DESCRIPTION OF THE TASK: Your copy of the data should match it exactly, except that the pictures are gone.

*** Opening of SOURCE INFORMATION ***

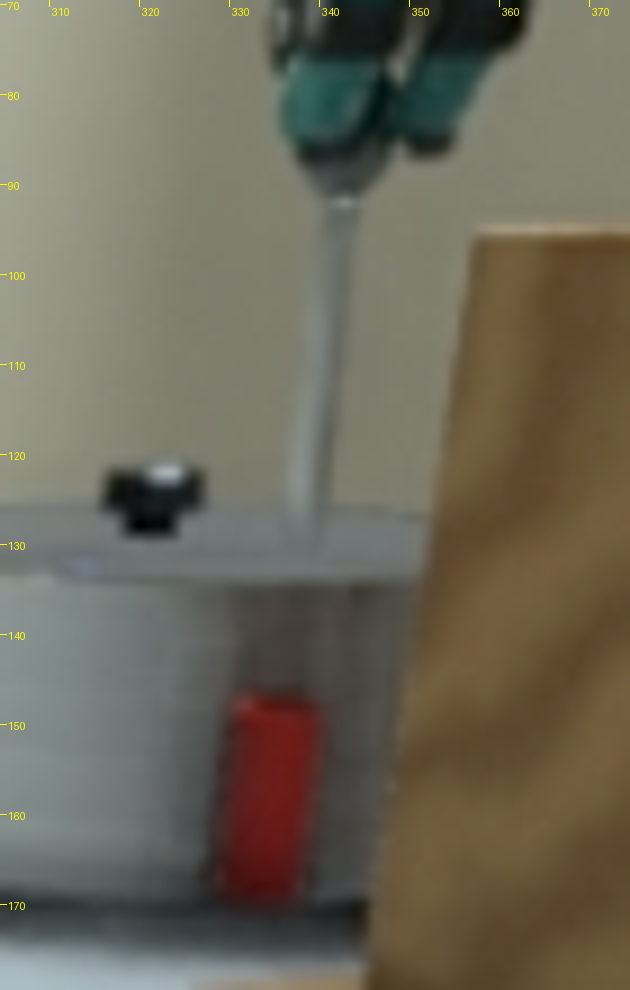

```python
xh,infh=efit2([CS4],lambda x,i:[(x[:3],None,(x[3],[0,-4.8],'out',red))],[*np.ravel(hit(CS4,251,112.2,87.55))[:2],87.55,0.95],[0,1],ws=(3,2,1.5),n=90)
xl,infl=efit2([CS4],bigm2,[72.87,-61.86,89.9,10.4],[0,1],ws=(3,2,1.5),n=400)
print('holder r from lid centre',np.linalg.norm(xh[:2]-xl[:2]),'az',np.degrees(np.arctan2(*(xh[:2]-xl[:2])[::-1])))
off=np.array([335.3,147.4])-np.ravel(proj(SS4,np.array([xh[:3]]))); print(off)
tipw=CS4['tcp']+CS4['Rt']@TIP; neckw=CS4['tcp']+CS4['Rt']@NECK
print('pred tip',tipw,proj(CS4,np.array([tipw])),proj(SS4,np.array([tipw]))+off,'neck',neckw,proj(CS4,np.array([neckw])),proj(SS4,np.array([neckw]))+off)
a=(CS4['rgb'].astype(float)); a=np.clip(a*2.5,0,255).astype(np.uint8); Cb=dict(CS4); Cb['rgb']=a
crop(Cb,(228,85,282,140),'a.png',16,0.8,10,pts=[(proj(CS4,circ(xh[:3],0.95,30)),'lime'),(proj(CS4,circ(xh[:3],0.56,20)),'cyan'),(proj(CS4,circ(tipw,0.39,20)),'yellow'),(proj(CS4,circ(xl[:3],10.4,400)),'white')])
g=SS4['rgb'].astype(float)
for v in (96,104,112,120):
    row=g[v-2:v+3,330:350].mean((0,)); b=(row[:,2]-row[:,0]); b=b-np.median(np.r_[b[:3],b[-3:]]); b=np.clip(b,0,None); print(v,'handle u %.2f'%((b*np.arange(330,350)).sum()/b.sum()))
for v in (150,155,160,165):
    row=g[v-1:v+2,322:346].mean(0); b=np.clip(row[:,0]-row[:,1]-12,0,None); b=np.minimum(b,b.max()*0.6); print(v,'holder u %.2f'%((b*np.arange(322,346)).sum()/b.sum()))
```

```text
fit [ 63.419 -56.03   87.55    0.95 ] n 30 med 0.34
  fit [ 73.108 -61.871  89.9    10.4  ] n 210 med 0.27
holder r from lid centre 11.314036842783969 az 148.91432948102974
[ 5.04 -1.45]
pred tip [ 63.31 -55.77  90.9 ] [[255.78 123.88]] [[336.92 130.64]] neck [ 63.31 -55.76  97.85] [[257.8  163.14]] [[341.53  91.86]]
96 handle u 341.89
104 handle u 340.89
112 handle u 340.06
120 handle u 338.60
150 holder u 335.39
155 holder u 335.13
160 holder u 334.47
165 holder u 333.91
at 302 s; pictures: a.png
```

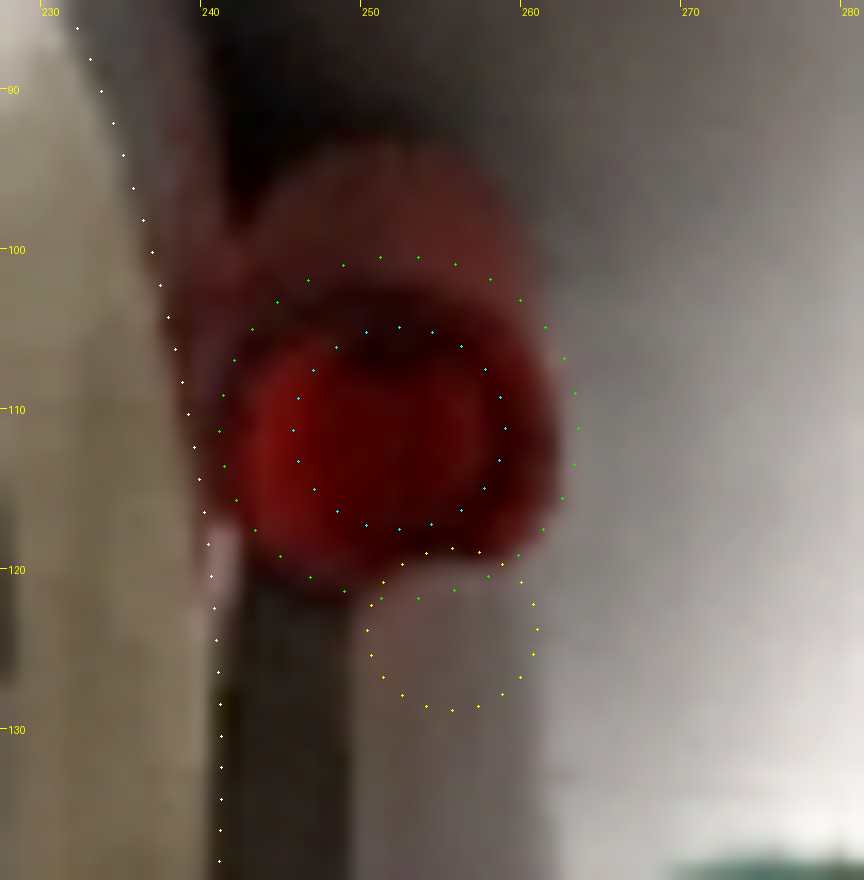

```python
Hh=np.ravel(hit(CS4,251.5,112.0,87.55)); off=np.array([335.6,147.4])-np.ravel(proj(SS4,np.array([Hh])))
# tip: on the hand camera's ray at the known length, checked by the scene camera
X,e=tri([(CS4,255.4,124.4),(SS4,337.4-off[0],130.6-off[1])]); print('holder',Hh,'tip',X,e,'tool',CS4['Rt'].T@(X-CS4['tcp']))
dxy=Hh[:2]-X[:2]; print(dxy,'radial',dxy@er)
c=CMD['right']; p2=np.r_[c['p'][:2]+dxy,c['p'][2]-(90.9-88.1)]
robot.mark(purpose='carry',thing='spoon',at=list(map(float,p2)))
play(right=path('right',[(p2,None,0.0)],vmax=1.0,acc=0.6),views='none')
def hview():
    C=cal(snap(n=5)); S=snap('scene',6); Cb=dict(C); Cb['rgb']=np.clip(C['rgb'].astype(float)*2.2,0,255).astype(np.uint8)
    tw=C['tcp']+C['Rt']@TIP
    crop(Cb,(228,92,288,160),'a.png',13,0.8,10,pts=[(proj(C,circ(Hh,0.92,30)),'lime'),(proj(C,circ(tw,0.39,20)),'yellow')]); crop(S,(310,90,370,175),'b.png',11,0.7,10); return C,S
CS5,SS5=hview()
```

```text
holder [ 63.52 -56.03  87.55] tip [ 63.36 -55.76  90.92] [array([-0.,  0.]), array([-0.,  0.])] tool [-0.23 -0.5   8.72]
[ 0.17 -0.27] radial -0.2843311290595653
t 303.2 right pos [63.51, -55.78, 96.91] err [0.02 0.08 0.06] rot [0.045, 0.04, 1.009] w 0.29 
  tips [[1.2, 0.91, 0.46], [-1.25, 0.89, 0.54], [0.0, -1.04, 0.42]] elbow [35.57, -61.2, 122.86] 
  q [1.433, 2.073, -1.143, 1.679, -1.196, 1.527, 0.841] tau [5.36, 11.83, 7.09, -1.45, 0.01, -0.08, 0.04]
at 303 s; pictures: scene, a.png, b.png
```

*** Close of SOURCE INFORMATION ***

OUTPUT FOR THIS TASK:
```python
xh,infh=efit2([CS4],lambda x,i:[(x[:3],None,(x[3],[0,-4.8],'out',red))],[*np.ravel(hit(CS4,251,112.2,87.55))[:2],87.55,0.95],[0,1],ws=(3,2,1.5),n=90)
xl,infl=efit2([CS4],bigm2,[72.87,-61.86,89.9,10.4],[0,1],ws=(3,2,1.5),n=400)
print('holder r from lid centre',np.linalg.norm(xh[:2]-xl[:2]),'az',np.degrees(np.arctan2(*(xh[:2]-xl[:2])[::-1])))
off=np.array([335.3,147.4])-np.ravel(proj(SS4,np.array([xh[:3]]))); print(off)
tipw=CS4['tcp']+CS4['Rt']@TIP; neckw=CS4['tcp']+CS4['Rt']@NECK
print('pred tip',tipw,proj(CS4,np.array([tipw])),proj(SS4,np.array([tipw]))+off,'neck',neckw,proj(CS4,np.array([neckw])),proj(SS4,np.array([neckw]))+off)
a=(CS4['rgb'].astype(float)); a=np.clip(a*2.5,0,255).astype(np.uint8); Cb=dict(CS4); Cb['rgb']=a
crop(Cb,(228,85,282,140),'a.png',16,0.8,10,pts=[(proj(CS4,circ(xh[:3],0.95,30)),'lime'),(proj(CS4,circ(xh[:3],0.56,20)),'cyan'),(proj(CS4,circ(tipw,0.39,20)),'yellow'),(proj(CS4,circ(xl[:3],10.4,400)),'white')])
g=SS4['rgb'].astype(float)
for v in (96,104,112,120):
    row=g[v-2:v+3,330:350].mean((0,)); b=(row[:,2]-row[:,0]); b=b-np.median(np.r_[b[:3],b[-3:]]); b=np.clip(b,0,None); print(v,'handle u %.2f'%((b*np.arange(330,350)).sum()/b.sum()))
for v in (150,155,160,165):
    row=g[v-1:v+2,322:346].mean(0); b=np.clip(row[:,0]-row[:,1]-12,0,None); b=np.minimum(b,b.max()*0.6); print(v,'holder u %.2f'%((b*np.arange(322,346)).sum()/b.sum()))
```

```text
fit [ 63.419 -56.03   87.55    0.95 ] n 30 med 0.34
  fit [ 73.108 -61.871  89.9    10.4  ] n 210 med 0.27
holder r from lid centre 11.314036842783969 az 148.91432948102974
[ 5.04 -1.45]
pred tip [ 63.31 -55.77  90.9 ] [[255.78 123.88]] [[336.92 130.64]] neck [ 63.31 -55.76  97.85] [[257.8  163.14]] [[341.53  91.86]]
96 handle u 341.89
104 handle u 340.89
112 handle u 340.06
120 handle u 338.60
150 holder u 335.39
155 holder u 335.13
160 holder u 334.47
165 holder u 333.91
at 302 s; pictures: a.png
```


```python
Hh=np.ravel(hit(CS4,251.5,112.0,87.55)); off=np.array([335.6,147.4])-np.ravel(proj(SS4,np.array([Hh])))
# tip: on the hand camera's ray at the known length, checked by the scene camera
X,e=tri([(CS4,255.4,124.4),(SS4,337.4-off[0],130.6-off[1])]); print('holder',Hh,'tip',X,e,'tool',CS4['Rt'].T@(X-CS4['tcp']))
dxy=Hh[:2]-X[:2]; print(dxy,'radial',dxy@er)
c=CMD['right']; p2=np.r_[c['p'][:2]+dxy,c['p'][2]-(90.9-88.1)]
robot.mark(purpose='carry',thing='spoon',at=list(map(float,p2)))
play(right=path('right',[(p2,None,0.0)],vmax=1.0,acc=0.6),views='none')
def hview():
    C=cal(snap(n=5)); S=snap('scene',6); Cb=dict(C); Cb['rgb']=np.clip(C['rgb'].astype(float)*2.2,0,255).astype(np.uint8)
    tw=C['tcp']+C['Rt']@TIP
    crop(Cb,(228,92,288,160),'a.png',13,0.8,10,pts=[(proj(C,circ(Hh,0.92,30)),'lime'),(proj(C,circ(tw,0.39,20)),'yellow')]); crop(S,(310,90,370,175),'b.png',11,0.7,10); return C,S
CS5,SS5=hview()
```

```text
holder [ 63.52 -56.03  87.55] tip [ 63.36 -55.76  90.92] [array([-0.,  0.]), array([-0.,  0.])] tool [-0.23 -0.5   8.72]
[ 0.17 -0.27] radial -0.2843311290595653
t 303.2 right pos [63.51, -55.78, 96.91] err [0.02 0.08 0.06] rot [0.045, 0.04, 1.009] w 0.29 
  tips [[1.2, 0.91, 0.46], [-1.25, 0.89, 0.54], [0.0, -1.04, 0.42]] elbow [35.57, -61.2, 122.86] 
  q [1.433, 2.073, -1.143, 1.679, -1.196, 1.527, 0.841] tau [5.36, 11.83, 7.09, -1.45, 0.01, -0.08, 0.04]
at 303 s; pictures: scene, a.png, b.png
```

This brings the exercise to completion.